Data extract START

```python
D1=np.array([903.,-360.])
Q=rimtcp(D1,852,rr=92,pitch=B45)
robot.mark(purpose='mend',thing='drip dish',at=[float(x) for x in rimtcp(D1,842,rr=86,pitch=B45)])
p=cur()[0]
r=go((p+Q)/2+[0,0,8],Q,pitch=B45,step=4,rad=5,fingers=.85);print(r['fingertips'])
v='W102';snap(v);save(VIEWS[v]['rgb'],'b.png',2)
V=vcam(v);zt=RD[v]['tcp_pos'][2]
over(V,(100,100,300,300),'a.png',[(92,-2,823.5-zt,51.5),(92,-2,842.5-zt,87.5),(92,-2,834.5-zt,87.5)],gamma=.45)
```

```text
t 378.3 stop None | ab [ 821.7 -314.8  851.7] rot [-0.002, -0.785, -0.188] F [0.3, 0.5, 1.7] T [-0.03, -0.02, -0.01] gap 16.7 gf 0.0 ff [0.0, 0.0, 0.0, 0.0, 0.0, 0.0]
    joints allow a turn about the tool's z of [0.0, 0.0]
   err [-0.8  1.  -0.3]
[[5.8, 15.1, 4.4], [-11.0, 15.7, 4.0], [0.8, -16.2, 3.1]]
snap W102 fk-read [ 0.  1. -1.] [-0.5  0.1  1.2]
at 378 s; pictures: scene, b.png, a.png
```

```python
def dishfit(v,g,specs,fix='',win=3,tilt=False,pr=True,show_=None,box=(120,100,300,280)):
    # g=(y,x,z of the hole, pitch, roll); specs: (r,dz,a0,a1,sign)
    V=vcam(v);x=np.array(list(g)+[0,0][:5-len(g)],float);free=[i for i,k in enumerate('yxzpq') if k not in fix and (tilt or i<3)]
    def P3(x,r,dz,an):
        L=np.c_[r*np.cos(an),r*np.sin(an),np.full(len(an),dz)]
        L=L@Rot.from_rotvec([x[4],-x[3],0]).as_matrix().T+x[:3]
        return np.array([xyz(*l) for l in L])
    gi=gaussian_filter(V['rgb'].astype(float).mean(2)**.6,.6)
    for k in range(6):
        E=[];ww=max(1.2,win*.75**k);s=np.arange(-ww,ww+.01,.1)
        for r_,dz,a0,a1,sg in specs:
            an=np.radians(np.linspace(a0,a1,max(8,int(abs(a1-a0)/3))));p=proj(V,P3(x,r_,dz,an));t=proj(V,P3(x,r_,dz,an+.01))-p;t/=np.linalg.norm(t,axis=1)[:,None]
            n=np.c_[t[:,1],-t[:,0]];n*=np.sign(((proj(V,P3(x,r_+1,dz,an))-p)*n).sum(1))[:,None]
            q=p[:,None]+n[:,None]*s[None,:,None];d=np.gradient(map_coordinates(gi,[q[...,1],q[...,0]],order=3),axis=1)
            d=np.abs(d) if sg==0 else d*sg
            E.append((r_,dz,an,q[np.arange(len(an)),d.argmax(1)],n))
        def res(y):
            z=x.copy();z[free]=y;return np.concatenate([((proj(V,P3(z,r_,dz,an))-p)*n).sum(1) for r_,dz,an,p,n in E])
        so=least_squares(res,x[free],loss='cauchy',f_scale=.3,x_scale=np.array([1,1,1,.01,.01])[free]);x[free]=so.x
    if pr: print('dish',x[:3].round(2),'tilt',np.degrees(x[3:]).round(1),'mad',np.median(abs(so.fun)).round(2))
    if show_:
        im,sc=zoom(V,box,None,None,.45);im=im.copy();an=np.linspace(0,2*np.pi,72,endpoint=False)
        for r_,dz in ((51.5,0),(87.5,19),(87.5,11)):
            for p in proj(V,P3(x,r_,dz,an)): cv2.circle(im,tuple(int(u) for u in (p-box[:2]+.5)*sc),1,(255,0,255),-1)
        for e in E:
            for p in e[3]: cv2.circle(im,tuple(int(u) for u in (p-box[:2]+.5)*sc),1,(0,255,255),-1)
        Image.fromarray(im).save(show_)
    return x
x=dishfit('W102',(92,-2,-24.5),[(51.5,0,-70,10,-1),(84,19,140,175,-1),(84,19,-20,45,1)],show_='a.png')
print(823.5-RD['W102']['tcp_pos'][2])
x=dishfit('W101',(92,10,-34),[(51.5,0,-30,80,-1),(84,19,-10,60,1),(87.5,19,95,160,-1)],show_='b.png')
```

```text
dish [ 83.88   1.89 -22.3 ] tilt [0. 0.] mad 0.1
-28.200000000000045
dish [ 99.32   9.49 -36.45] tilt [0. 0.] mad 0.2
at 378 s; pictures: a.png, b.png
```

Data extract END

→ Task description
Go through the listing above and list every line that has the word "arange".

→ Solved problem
        E=[];ww=max(1.2,win*.75**k);s=np.arange(-ww,ww+.01,.1)
            E.append((r_,dz,an,q[np.arange(len(an)),d.argmax(1)],n))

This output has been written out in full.